Há cerca de dois anos, enquanto
passeava pela praça Tiradentes, no centro do Rio de Janeiro, o fotógrafo
Roberto Abreu experimentou uma sensação semelhante à que teve quando criança,
na cidade de Muriaé, na Zona da Mata de Minas Gerais. “Eu tenho uma memória da
minha infância, nas décadas de 60 e 70, em que a cidade tinha muitos
prostíbulos, como muitas do interior, e eu tinha um certo encantamento com esses
lugares proibidos. E muitos anos depois me deparei com situação parecida, bem
no centro do Rio de Janeiro”.
A partir deste “insight”, Abreu
começou a fotografar algumas garotas de programa da região, sem saber que o
resultado viria a ser um fotolivro, de 160 páginas, apresentado em uma mostra
no espaço cultural Ateliê da Imagem, no bairro da Urca, ontem à noite.
Conversando e convivendo com 20 mulheres neste período, o contato requereu
cuidados, e nem sempre resultou em imagens.
Ao final, o conteúdo reuniu seis
delas, algumas com idade entre 30 e 40 anos, e outras com mais de 60, revelando
um ambiente pouco conhecido, que foge da marginalidade associada à profissão.
“Elas são super cabreiras na abordagem inicial, então tive que ter uma
aproximação muito cuidadosa, até ganhar a confiança delas. Existe uma máxima na
fotografia que todo retrato é um autorretrato, um retrato seu sobre o fato.

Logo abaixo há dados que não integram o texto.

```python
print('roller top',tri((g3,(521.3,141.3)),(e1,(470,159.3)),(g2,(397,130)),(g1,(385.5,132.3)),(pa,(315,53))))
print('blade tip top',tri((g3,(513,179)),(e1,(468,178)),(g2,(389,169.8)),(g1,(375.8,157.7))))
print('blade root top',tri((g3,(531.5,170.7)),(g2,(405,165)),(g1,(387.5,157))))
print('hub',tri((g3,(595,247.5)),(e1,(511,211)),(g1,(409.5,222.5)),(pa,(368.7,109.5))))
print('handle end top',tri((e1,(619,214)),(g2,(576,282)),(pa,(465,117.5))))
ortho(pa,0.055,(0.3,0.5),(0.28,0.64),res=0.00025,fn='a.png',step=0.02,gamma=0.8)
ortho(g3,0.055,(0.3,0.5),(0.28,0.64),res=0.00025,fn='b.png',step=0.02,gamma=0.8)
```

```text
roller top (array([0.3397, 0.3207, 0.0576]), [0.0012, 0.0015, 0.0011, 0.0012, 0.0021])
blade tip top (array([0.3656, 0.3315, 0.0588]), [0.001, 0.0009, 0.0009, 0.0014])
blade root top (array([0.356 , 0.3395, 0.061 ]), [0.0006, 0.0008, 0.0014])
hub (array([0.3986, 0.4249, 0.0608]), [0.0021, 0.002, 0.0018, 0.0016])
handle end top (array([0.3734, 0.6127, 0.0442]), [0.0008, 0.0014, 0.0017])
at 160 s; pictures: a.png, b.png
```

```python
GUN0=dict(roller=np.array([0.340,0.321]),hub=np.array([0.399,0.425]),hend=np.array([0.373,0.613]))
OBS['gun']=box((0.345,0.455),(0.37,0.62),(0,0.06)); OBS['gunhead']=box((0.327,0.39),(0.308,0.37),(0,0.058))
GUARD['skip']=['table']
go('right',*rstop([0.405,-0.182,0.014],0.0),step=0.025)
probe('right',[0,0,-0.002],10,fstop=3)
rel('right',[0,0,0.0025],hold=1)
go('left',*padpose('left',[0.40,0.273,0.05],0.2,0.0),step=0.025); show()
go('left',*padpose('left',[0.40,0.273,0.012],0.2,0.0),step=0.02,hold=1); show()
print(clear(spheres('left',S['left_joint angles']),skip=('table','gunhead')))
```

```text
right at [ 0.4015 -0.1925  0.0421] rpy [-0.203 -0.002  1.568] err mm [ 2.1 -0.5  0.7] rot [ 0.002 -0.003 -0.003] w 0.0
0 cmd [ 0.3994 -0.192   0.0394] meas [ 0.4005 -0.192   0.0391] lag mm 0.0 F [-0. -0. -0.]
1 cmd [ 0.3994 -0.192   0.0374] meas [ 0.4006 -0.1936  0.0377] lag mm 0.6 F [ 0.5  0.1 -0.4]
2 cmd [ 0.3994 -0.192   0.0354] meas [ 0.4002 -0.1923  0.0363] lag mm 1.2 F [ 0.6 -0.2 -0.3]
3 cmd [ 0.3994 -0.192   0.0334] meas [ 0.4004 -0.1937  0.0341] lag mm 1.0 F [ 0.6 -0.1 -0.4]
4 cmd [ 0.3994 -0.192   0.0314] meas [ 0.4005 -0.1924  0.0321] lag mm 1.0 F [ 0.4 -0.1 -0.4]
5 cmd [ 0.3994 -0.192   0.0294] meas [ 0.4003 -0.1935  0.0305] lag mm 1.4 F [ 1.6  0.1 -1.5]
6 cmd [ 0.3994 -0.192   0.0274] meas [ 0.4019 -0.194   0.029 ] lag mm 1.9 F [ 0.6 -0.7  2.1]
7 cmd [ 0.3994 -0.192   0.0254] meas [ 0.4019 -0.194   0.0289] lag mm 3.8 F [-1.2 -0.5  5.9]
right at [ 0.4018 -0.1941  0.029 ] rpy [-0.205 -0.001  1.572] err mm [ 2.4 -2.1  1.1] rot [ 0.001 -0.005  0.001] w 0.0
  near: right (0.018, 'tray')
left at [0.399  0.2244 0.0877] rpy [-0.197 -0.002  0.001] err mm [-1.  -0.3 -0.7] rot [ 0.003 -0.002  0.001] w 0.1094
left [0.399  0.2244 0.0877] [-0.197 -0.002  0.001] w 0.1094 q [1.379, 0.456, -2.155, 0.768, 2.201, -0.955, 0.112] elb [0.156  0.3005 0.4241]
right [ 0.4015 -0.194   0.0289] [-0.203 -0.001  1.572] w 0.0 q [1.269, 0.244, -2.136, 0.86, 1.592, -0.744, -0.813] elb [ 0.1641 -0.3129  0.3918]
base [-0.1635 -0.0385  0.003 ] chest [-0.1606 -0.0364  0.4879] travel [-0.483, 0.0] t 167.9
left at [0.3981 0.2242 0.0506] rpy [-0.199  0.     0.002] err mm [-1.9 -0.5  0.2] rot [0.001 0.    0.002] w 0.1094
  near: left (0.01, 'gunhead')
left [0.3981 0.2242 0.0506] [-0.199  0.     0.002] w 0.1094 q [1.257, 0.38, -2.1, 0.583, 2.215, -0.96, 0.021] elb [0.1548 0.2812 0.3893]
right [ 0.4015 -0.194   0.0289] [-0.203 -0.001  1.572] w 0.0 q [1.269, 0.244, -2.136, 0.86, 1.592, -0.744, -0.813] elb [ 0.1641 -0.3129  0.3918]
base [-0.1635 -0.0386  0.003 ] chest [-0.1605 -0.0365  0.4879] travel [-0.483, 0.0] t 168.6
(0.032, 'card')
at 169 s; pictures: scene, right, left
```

Então, mais do que consentimento delas, precisei transmitir cumplicidade,
inclusive bebi cerveja com elas”, lembra o artista.
“Em nenhum momento eu quis passar
um olhar de piedade, elas não estão lá porque foram excluídas da sociedade.
Durante todo esse processo eu não ouvi nenhuma história trágica, de abuso,
violência ou estupro, todas começaram com isso tendo outro trabalho. Então eu
tento transmitir a imagem como uma profissão qualquer”.
Até por isso, uma das personagens
mais marcantes durante o processo não figura no trabalho final de Roberto
Abreu. “Eu queria muito fotografar uma senhora, muito simpática e risonha, mas
ela não topou participar porque trabalha na casa de uma família há 30 anos, tem
a própria família e independência financeira, não dependia disso pra
sobreviver, mas contou que é uma profissional do sexo por prazer”.
Para conseguir passar tudo isso nas
fotografias, ele contou com um aliado: o ambiente. “Todas as fotos foram
tiradas no hotel onde elas trabalham. E este hotel, em algum período entre os
anos 2000 e 2005, foi todo grafitado. É até engraçado porque é um hotel meio
decadente, mas lindo, com paredes que exalam sensualidade.”
O nome. Foi justamente este
cenário que consolidou o título do fotolivro. “Eu tinha acabado de fotografar
uma das garotas, ela estava se levantando e se vestindo quando vi um grafite
escrito ‘Confere com o original” bem ao lado das pernas dela. Nesse momento, eu
pedi para ela parar, tirei uma foto e, ao mesmo tempo, encontrei o título pro
trabalho, porque acho que tem tudo a ver com a proposta”.